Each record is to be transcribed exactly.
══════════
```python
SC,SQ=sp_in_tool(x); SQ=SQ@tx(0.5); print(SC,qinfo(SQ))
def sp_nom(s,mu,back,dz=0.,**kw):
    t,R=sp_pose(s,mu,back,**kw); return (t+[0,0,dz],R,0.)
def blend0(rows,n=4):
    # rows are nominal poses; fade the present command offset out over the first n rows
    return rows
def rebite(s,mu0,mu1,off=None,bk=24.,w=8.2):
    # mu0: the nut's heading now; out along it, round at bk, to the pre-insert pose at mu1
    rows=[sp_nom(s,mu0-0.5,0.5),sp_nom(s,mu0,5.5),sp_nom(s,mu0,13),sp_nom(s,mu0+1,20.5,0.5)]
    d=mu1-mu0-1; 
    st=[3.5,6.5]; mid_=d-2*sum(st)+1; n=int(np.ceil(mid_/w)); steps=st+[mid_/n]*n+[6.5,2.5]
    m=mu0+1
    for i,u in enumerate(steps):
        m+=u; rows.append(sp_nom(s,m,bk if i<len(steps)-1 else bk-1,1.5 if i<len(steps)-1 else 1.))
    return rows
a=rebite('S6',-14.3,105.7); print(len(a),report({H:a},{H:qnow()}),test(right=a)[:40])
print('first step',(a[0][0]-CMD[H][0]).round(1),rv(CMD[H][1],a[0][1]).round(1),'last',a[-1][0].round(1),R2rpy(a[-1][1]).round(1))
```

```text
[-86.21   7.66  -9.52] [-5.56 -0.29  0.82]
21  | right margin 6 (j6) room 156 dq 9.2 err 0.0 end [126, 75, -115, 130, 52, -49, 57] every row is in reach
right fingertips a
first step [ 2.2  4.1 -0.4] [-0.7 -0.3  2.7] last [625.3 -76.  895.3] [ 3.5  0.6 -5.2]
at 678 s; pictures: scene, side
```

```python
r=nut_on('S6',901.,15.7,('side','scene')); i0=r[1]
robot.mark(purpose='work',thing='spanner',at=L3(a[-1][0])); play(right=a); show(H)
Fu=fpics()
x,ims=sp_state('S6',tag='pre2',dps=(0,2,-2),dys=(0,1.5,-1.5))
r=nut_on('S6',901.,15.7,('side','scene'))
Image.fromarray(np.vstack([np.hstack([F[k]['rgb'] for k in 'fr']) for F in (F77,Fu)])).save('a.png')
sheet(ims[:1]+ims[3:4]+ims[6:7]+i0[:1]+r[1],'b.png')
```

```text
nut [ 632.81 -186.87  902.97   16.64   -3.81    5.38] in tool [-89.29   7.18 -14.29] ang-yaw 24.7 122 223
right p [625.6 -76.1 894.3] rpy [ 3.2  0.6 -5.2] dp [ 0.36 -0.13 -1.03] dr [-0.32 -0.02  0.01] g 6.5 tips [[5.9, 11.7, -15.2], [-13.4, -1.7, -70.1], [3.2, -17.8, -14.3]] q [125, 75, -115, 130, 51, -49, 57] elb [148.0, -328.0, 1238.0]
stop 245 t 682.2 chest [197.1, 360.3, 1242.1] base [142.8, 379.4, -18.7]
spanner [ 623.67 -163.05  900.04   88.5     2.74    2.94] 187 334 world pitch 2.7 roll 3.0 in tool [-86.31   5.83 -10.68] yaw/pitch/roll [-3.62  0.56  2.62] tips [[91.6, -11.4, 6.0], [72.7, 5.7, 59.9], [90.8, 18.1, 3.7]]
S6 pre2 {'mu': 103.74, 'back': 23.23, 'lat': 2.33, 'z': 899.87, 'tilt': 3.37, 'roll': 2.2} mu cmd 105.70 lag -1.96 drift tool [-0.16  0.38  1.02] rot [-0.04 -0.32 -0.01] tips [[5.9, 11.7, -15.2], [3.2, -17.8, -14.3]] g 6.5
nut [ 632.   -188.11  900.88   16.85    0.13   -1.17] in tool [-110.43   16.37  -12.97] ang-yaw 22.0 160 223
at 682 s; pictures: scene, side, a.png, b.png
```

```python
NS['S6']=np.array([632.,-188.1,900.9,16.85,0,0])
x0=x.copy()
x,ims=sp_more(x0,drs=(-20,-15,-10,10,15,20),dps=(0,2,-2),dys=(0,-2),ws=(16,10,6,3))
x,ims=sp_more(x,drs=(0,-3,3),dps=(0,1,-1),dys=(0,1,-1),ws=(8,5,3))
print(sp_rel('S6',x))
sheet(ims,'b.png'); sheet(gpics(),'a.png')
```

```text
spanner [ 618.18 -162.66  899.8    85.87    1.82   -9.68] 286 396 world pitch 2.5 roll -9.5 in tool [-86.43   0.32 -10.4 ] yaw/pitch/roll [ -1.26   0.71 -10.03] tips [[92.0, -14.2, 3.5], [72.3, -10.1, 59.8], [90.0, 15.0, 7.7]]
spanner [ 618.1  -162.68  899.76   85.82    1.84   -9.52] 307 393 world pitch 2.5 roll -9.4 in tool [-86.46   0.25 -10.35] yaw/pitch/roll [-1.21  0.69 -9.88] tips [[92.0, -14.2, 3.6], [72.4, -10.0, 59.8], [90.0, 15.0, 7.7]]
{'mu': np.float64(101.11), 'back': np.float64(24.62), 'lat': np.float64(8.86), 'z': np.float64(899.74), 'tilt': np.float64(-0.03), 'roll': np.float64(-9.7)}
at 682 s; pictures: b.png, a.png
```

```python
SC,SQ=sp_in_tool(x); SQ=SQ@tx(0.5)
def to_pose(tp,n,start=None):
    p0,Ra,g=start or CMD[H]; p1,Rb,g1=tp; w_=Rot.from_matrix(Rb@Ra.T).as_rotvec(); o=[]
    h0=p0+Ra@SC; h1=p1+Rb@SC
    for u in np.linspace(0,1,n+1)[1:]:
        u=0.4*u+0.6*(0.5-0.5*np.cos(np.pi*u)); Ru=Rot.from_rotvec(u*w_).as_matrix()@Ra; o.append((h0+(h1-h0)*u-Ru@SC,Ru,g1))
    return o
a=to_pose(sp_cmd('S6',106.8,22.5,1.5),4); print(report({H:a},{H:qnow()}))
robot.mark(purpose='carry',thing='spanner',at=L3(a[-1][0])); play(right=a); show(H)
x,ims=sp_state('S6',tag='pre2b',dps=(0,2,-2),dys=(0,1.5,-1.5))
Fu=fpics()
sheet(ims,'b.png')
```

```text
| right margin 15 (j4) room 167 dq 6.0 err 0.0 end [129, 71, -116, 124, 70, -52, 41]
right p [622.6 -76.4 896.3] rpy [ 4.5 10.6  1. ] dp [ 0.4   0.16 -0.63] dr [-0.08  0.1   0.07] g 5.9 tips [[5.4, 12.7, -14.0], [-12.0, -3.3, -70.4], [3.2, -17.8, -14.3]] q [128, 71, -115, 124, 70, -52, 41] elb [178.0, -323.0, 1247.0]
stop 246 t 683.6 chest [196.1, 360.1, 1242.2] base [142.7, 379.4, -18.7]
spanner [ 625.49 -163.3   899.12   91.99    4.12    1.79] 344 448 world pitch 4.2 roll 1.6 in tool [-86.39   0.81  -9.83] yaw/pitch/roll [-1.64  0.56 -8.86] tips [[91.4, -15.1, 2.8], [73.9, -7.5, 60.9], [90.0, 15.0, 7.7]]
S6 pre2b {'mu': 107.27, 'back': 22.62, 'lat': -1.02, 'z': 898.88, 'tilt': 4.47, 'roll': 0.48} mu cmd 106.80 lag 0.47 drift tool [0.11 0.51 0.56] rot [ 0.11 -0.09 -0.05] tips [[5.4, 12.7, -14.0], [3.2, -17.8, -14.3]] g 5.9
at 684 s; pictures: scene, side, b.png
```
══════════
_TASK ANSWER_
```python
SC,SQ=sp_in_tool(x); SQ=SQ@tx(0.5); print(SC,qinfo(SQ))
def sp_nom(s,mu,back,dz=0.,**kw):
    t,R=sp_pose(s,mu,back,**kw); return (t+[0,0,dz],R,0.)
def blend0(rows,n=4):
    # rows are nominal poses; fade the present command offset out over the first n rows
    return rows
def rebite(s,mu0,mu1,off=None,bk=24.,w=8.2):
    # mu0: the nut's heading now; out along it, round at bk, to the pre-insert pose at mu1
    rows=[sp_nom(s,mu0-0.5,0.5),sp_nom(s,mu0,5.5),sp_nom(s,mu0,13),sp_nom(s,mu0+1,20.5,0.5)]
    d=mu1-mu0-1; 
    st=[3.5,6.5]; mid_=d-2*sum(st)+1; n=int(np.ceil(mid_/w)); steps=st+[mid_/n]*n+[6.5,2.5]
    m=mu0+1
    for i,u in enumerate(steps):
        m+=u; rows.append(sp_nom(s,m,bk if i<len(steps)-1 else bk-1,1.5 if i<len(steps)-1 else 1.))
    return rows
a=rebite('S6',-14.3,105.7); print(len(a),report({H:a},{H:qnow()}),test(right=a)[:40])
print('first step',(a[0][0]-CMD[H][0]).round(1),rv(CMD[H][1],a[0][1]).round(1),'last',a[-1][0].round(1),R2rpy(a[-1][1]).round(1))
```

```text
[-86.21   7.66  -9.52] [-5.56 -0.29  0.82]
21  | right margin 6 (j6) room 156 dq 9.2 err 0.0 end [126, 75, -115, 130, 52, -49, 57] every row is in reach
right fingertips a
first step [ 2.2  4.1 -0.4] [-0.7 -0.3  2.7] last [625.3 -76.  895.3] [ 3.5  0.6 -5.2]
at 678 s; pictures: scene, side
```

```python
r=nut_on('S6',901.,15.7,('side','scene')); i0=r[1]
robot.mark(purpose='work',thing='spanner',at=L3(a[-1][0])); play(right=a); show(H)
Fu=fpics()
x,ims=sp_state('S6',tag='pre2',dps=(0,2,-2),dys=(0,1.5,-1.5))
r=nut_on('S6',901.,15.7,('side','scene'))
Image.fromarray(np.vstack([np.hstack([F[k]['rgb'] for k in 'fr']) for F in (F77,Fu)])).save('a.png')
sheet(ims[:1]+ims[3:4]+ims[6:7]+i0[:1]+r[1],'b.png')
```

```text
nut [ 632.81 -186.87  902.97   16.64   -3.81    5.38] in tool [-89.29   7.18 -14.29] ang-yaw 24.7 122 223
right p [625.6 -76.1 894.3] rpy [ 3.2  0.6 -5.2] dp [ 0.36 -0.13 -1.03] dr [-0.32 -0.02  0.01] g 6.5 tips [[5.9, 11.7, -15.2], [-13.4, -1.7, -70.1], [3.2, -17.8, -14.3]] q [125, 75, -115, 130, 51, -49, 57] elb [148.0, -328.0, 1238.0]
stop 245 t 682.2 chest [197.1, 360.3, 1242.1] base [142.8, 379.4, -18.7]
spanner [ 623.67 -163.05  900.04   88.5     2.74    2.94] 187 334 world pitch 2.7 roll 3.0 in tool [-86.31   5.83 -10.68] yaw/pitch/roll [-3.62  0.56  2.62] tips [[91.6, -11.4, 6.0], [72.7, 5.7, 59.9], [90.8, 18.1, 3.7]]
S6 pre2 {'mu': 103.74, 'back': 23.23, 'lat': 2.33, 'z': 899.87, 'tilt': 3.37, 'roll': 2.2} mu cmd 105.70 lag -1.96 drift tool [-0.16  0.38  1.02] rot [-0.04 -0.32 -0.01] tips [[5.9, 11.7, -15.2], [3.2, -17.8, -14.3]] g 6.5
nut [ 632.   -188.11  900.88   16.85    0.13   -1.17] in tool [-110.43   16.37  -12.97] ang-yaw 22.0 160 223
at 682 s; pictures: scene, side, a.png, b.png
```

```python
NS['S6']=np.array([632.,-188.1,900.9,16.85,0,0])
x0=x.copy()
x,ims=sp_more(x0,drs=(-20,-15,-10,10,15,20),dps=(0,2,-2),dys=(0,-2),ws=(16,10,6,3))
x,ims=sp_more(x,drs=(0,-3,3),dps=(0,1,-1),dys=(0,1,-1),ws=(8,5,3))
print(sp_rel('S6',x))
sheet(ims,'b.png'); sheet(gpics(),'a.png')
```

```text
spanner [ 618.18 -162.66  899.8    85.87    1.82   -9.68] 286 396 world pitch 2.5 roll -9.5 in tool [-86.43   0.32 -10.4 ] yaw/pitch/roll [ -1.26   0.71 -10.03] tips [[92.0, -14.2, 3.5], [72.3, -10.1, 59.8], [90.0, 15.0, 7.7]]
spanner [ 618.1  -162.68  899.76   85.82    1.84   -9.52] 307 393 world pitch 2.5 roll -9.4 in tool [-86.46   0.25 -10.35] yaw/pitch/roll [-1.21  0.69 -9.88] tips [[92.0, -14.2, 3.6], [72.4, -10.0, 59.8], [90.0, 15.0, 7.7]]
{'mu': np.float64(101.11), 'back': np.float64(24.62), 'lat': np.float64(8.86), 'z': np.float64(899.74), 'tilt': np.float64(-0.03), 'roll': np.float64(-9.7)}
at 682 s; pictures: b.png, a.png
```

```python
SC,SQ=sp_in_tool(x); SQ=SQ@tx(0.5)
def to_pose(tp,n,start=None):
    p0,Ra,g=start or CMD[H]; p1,Rb,g1=tp; w_=Rot.from_matrix(Rb@Ra.T).as_rotvec(); o=[]
    h0=p0+Ra@SC; h1=p1+Rb@SC
    for u in np.linspace(0,1,n+1)[1:]:
        u=0.4*u+0.6*(0.5-0.5*np.cos(np.pi*u)); Ru=Rot.from_rotvec(u*w_).as_matrix()@Ra; o.append((h0+(h1-h0)*u-Ru@SC,Ru,g1))
    return o
a=to_pose(sp_cmd('S6',106.8,22.5,1.5),4); print(report({H:a},{H:qnow()}))
robot.mark(purpose='carry',thing='spanner',at=L3(a[-1][0])); play(right=a); show(H)
x,ims=sp_state('S6',tag='pre2b',dps=(0,2,-2),dys=(0,1.5,-1.5))
Fu=fpics()
sheet(ims,'b.png')
```

```text
| right margin 15 (j4) room 167 dq 6.0 err 0.0 end [129, 71, -116, 124, 70, -52, 41]
right p [622.6 -76.4 896.3] rpy [ 4.5 10.6  1. ] dp [ 0.4   0.16 -0.63] dr [-0.08  0.1   0.07] g 5.9 tips [[5.4, 12.7, -14.0], [-12.0, -3.3, -70.4], [3.2, -17.8, -14.3]] q [128, 71, -115, 124, 70, -52, 41] elb [178.0, -323.0, 1247.0]
stop 246 t 683.6 chest [196.1, 360.1, 1242.2] base [142.7, 379.4, -18.7]
spanner [ 625.49 -163.3   899.12   91.99    4.12    1.79] 344 448 world pitch 4.2 roll 1.6 in tool [-86.39   0.81  -9.83] yaw/pitch/roll [-1.64  0.56 -8.86] tips [[91.4, -15.1, 2.8], [73.9, -7.5, 60.9], [90.0, 15.0, 7.7]]
S6 pre2b {'mu': 107.27, 'back': 22.62, 'lat': -1.02, 'z': 898.88, 'tilt': 4.47, 'roll': 0.48} mu cmd 106.80 lag 0.47 drift tool [0.11 0.51 0.56] rot [ 0.11 -0.09 -0.05] tips [[5.4, 12.7, -14.0], [3.2, -17.8, -14.3]] g 5.9
at 684 s; pictures: scene, side, b.png
```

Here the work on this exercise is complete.